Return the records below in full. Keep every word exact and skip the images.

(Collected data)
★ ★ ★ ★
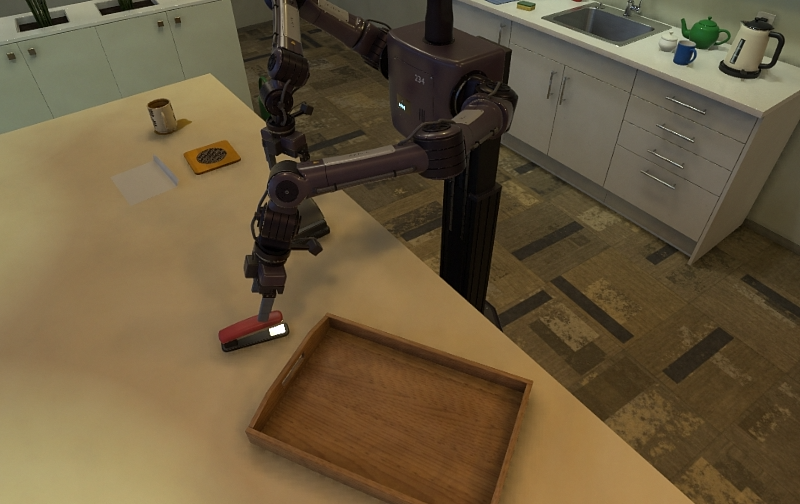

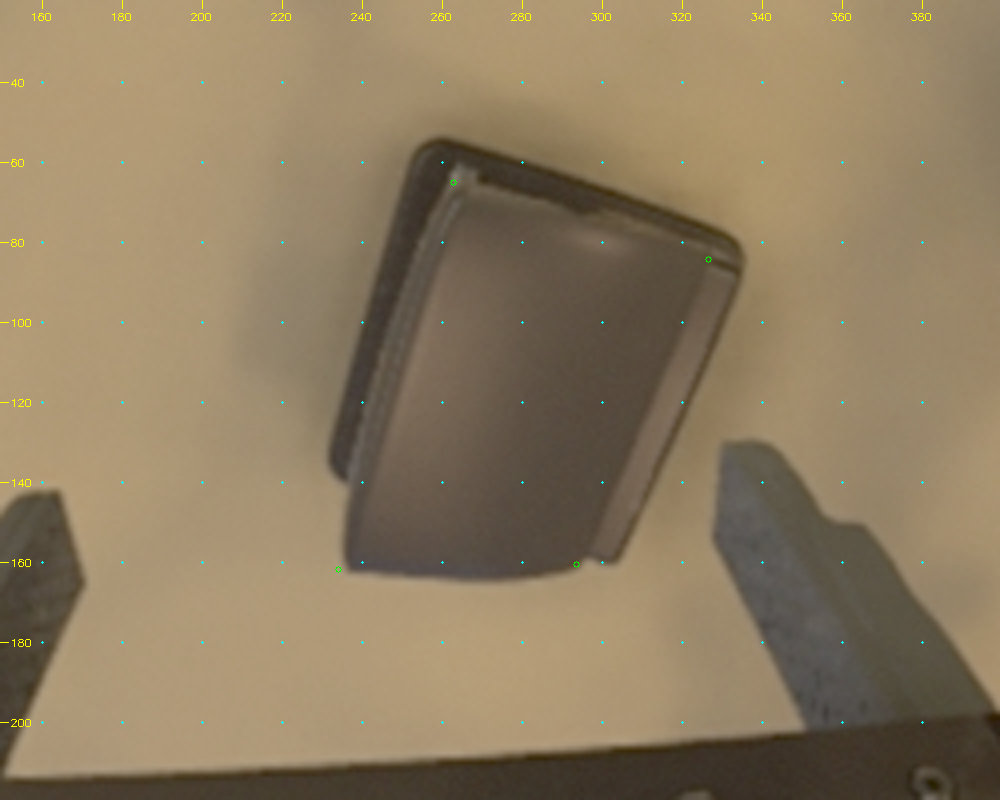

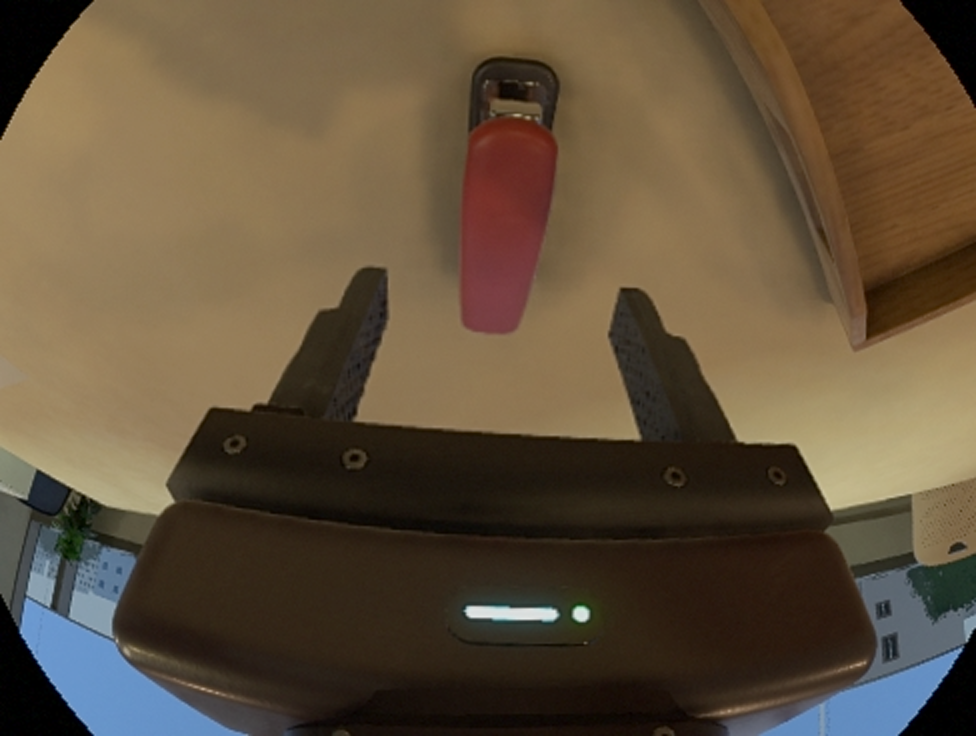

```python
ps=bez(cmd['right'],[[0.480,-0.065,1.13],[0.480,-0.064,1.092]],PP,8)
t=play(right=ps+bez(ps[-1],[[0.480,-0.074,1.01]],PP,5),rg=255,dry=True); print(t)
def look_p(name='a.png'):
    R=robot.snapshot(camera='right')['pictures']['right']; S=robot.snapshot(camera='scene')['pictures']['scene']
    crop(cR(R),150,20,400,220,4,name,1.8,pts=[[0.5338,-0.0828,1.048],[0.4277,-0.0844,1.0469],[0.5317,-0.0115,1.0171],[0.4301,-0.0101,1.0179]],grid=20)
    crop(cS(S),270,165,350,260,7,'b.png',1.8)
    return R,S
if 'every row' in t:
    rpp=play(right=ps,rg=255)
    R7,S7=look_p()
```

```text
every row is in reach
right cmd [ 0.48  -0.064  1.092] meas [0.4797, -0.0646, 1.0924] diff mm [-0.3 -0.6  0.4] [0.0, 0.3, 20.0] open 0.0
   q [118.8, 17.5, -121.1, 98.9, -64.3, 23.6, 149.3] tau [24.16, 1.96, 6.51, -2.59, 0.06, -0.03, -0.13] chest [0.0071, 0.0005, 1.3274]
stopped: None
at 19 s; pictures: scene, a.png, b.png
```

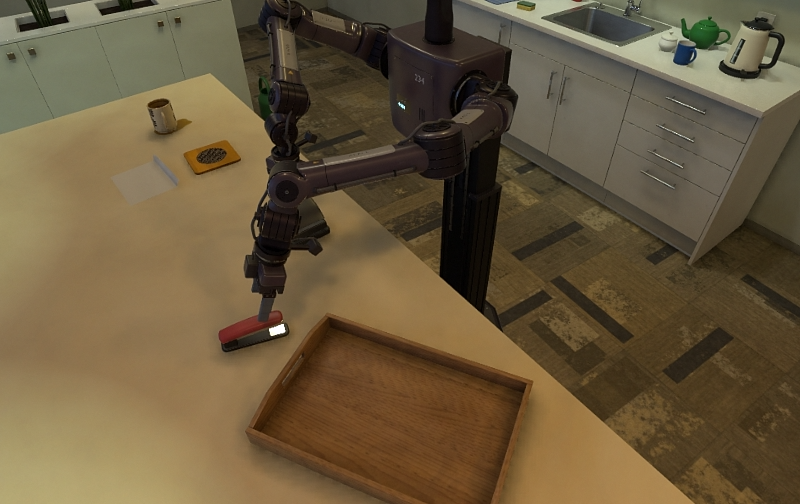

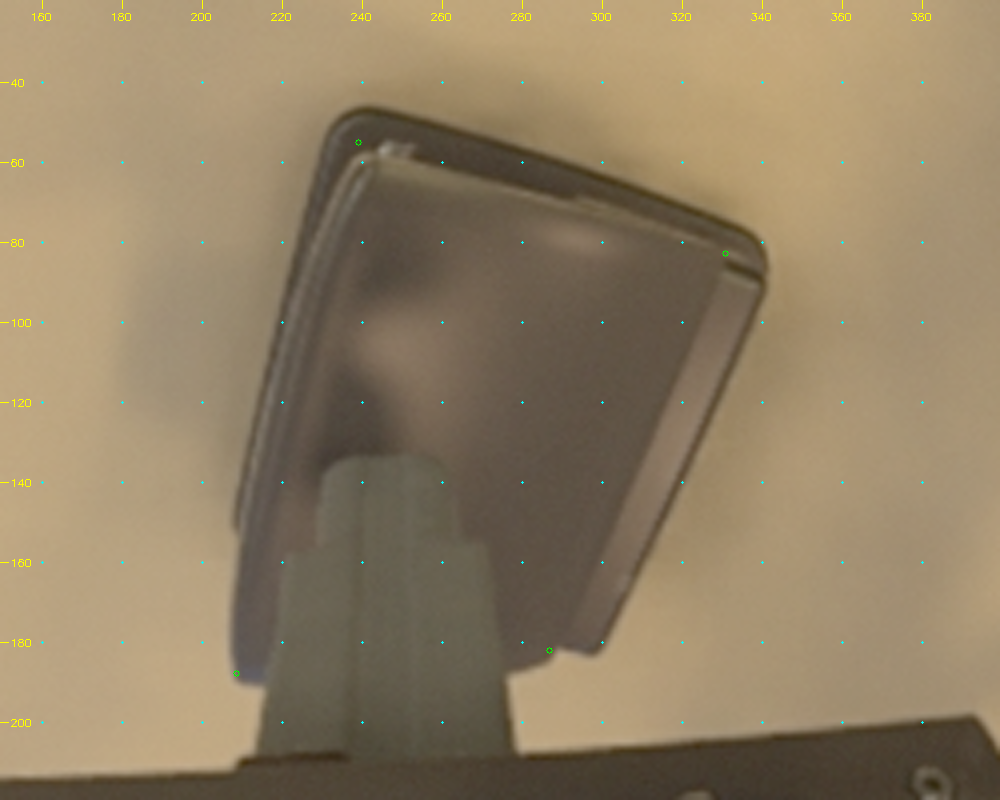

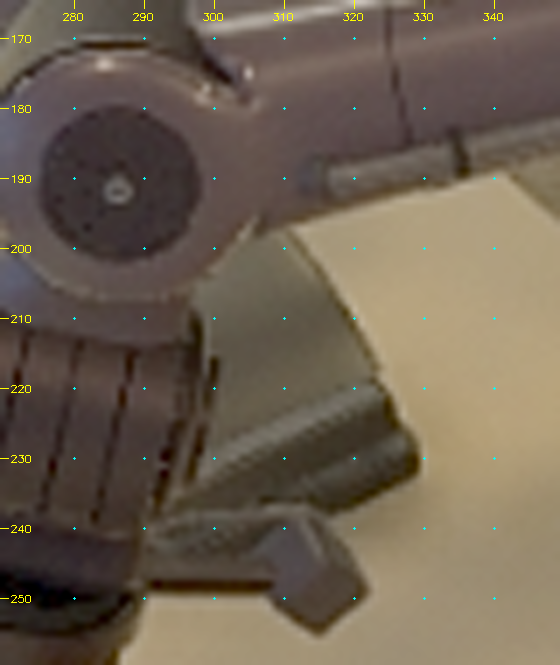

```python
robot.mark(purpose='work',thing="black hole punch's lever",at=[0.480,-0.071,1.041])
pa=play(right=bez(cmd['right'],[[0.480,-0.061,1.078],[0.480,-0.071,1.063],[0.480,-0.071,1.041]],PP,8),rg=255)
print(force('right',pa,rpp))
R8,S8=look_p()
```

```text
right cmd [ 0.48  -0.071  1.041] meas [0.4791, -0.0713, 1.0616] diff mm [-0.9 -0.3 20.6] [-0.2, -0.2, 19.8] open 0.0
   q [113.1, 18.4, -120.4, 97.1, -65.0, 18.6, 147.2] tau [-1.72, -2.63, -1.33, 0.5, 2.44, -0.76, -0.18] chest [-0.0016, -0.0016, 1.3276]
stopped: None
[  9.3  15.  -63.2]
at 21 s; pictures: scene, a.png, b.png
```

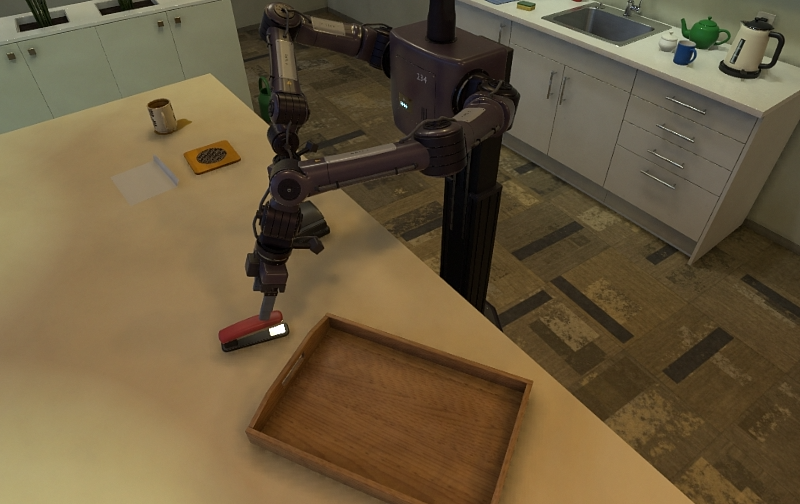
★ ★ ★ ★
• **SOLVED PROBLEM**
```python
ps=bez(cmd['right'],[[0.480,-0.065,1.13],[0.480,-0.064,1.092]],PP,8)
t=play(right=ps+bez(ps[-1],[[0.480,-0.074,1.01]],PP,5),rg=255,dry=True); print(t)
def look_p(name='a.png'):
    R=robot.snapshot(camera='right')['pictures']['right']; S=robot.snapshot(camera='scene')['pictures']['scene']
    crop(cR(R),150,20,400,220,4,name,1.8,pts=[[0.5338,-0.0828,1.048],[0.4277,-0.0844,1.0469],[0.5317,-0.0115,1.0171],[0.4301,-0.0101,1.0179]],grid=20)
    crop(cS(S),270,165,350,260,7,'b.png',1.8)
    return R,S
if 'every row' in t:
    rpp=play(right=ps,rg=255)
    R7,S7=look_p()
```

```text
every row is in reach
right cmd [ 0.48  -0.064  1.092] meas [0.4797, -0.0646, 1.0924] diff mm [-0.3 -0.6  0.4] [0.0, 0.3, 20.0] open 0.0
   q [118.8, 17.5, -121.1, 98.9, -64.3, 23.6, 149.3] tau [24.16, 1.96, 6.51, -2.59, 0.06, -0.03, -0.13] chest [0.0071, 0.0005, 1.3274]
stopped: None
at 19 s; pictures: scene, a.png, b.png
```




```python
robot.mark(purpose='work',thing="black hole punch's lever",at=[0.480,-0.071,1.041])
pa=play(right=bez(cmd['right'],[[0.480,-0.061,1.078],[0.480,-0.071,1.063],[0.480,-0.071,1.041]],PP,8),rg=255)
print(force('right',pa,rpp))
R8,S8=look_p()
```

```text
right cmd [ 0.48  -0.071  1.041] meas [0.4791, -0.0713, 1.0616] diff mm [-0.9 -0.3 20.6] [-0.2, -0.2, 19.8] open 0.0
   q [113.1, 18.4, -120.4, 97.1, -65.0, 18.6, 147.2] tau [-1.72, -2.63, -1.33, 0.5, 2.44, -0.76, -0.18] chest [-0.0016, -0.0016, 1.3276]
stopped: None
[  9.3  15.  -63.2]
at 21 s; pictures: scene, a.png, b.png
```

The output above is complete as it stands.